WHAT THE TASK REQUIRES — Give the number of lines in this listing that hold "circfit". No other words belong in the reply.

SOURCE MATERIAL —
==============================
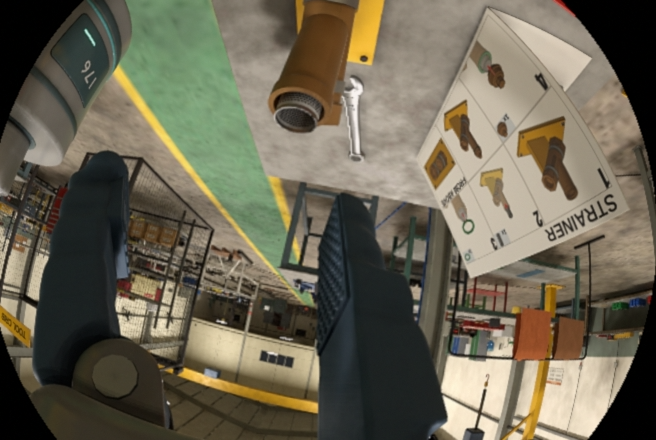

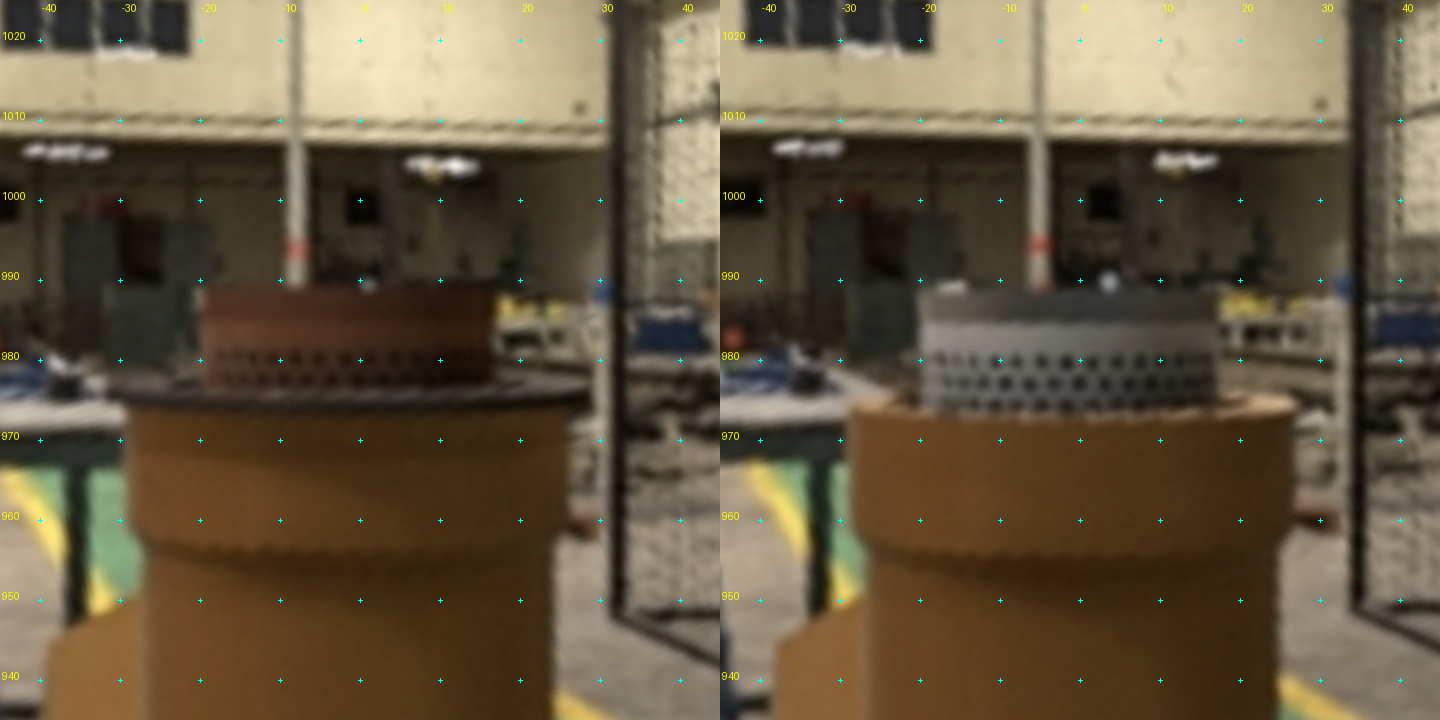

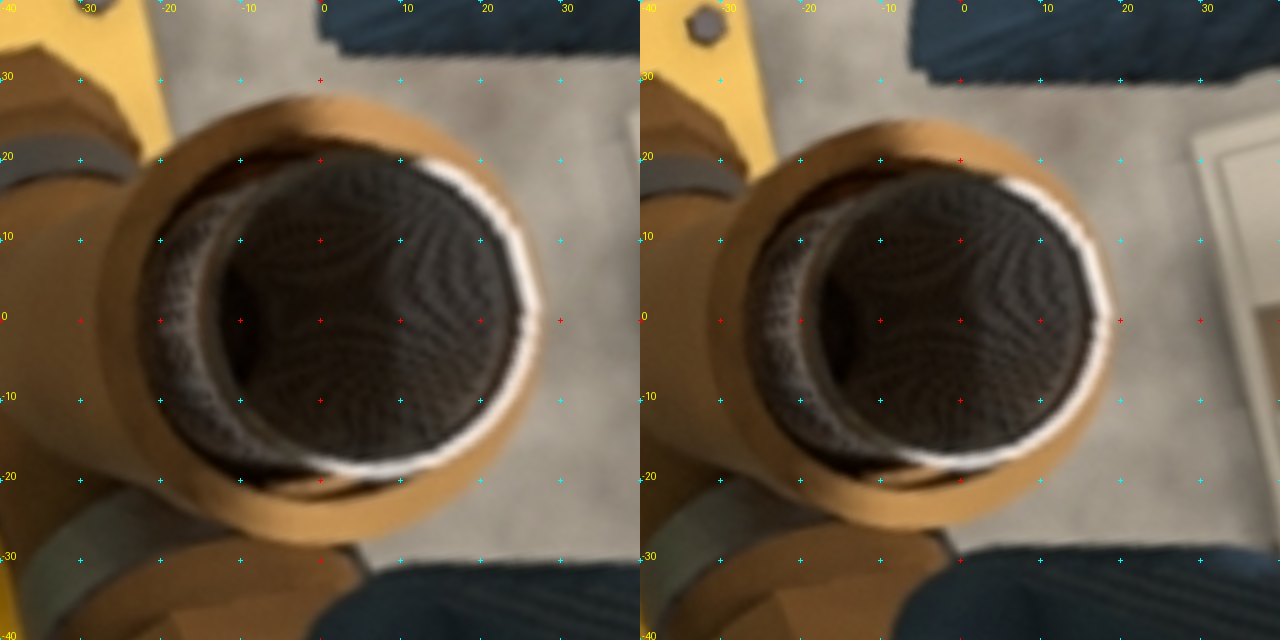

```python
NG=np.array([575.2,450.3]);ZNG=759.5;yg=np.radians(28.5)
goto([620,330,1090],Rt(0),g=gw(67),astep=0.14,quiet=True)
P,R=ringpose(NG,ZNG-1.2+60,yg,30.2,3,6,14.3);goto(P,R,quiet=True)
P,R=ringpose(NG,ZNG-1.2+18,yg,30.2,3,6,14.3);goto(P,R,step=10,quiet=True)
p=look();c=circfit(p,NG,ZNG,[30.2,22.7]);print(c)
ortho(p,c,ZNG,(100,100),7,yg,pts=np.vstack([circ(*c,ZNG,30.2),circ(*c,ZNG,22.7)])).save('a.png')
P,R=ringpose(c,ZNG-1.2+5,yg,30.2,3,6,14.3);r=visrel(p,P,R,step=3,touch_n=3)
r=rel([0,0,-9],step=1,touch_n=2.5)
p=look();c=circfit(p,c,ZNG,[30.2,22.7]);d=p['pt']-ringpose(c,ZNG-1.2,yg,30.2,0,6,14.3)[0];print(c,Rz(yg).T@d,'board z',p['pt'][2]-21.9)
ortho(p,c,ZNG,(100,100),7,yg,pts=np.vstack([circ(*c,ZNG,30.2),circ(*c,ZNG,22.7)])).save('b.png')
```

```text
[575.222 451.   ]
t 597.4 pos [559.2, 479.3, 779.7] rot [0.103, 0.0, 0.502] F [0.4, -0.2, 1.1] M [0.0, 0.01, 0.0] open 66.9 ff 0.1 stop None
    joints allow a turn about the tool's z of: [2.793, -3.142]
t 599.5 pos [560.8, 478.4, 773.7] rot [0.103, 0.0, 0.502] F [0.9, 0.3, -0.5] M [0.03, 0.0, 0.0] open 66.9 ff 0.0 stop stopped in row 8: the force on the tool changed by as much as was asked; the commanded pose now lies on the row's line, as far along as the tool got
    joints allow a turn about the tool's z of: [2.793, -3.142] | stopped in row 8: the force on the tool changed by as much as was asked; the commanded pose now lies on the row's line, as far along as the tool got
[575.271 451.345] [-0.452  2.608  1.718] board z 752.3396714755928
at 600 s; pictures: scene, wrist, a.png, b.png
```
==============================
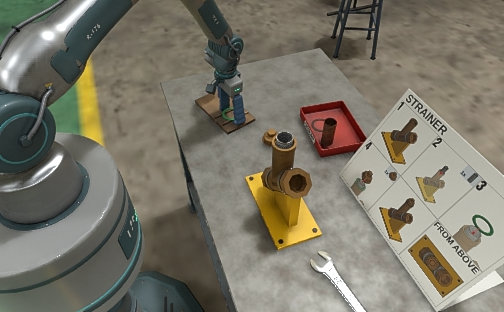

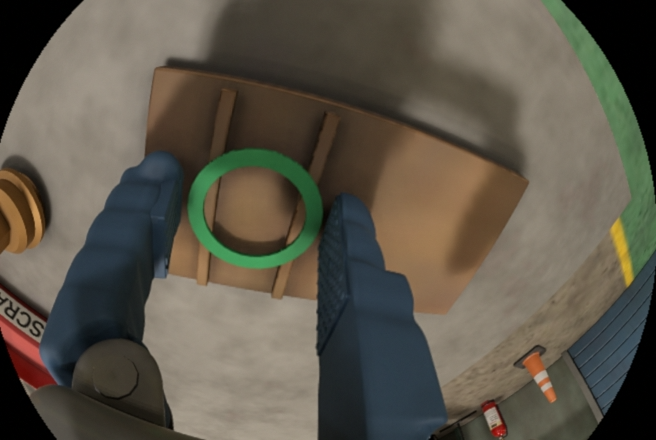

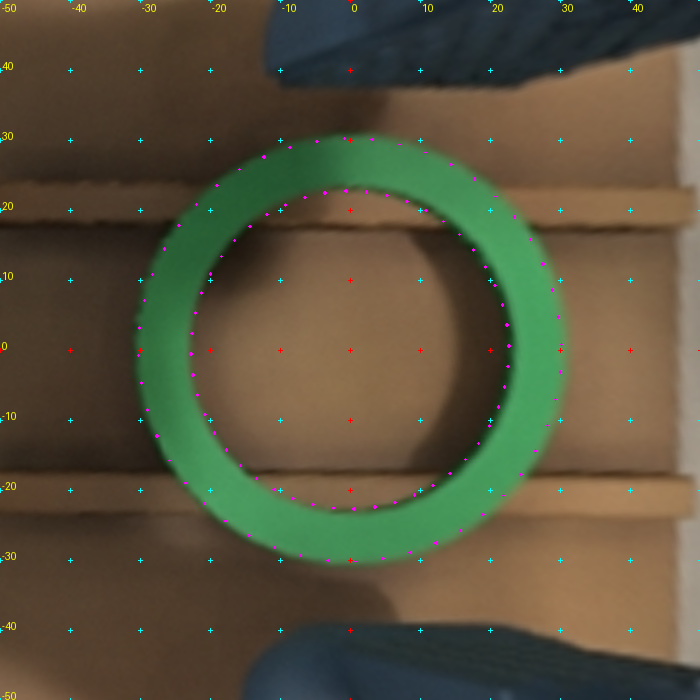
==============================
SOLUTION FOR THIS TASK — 2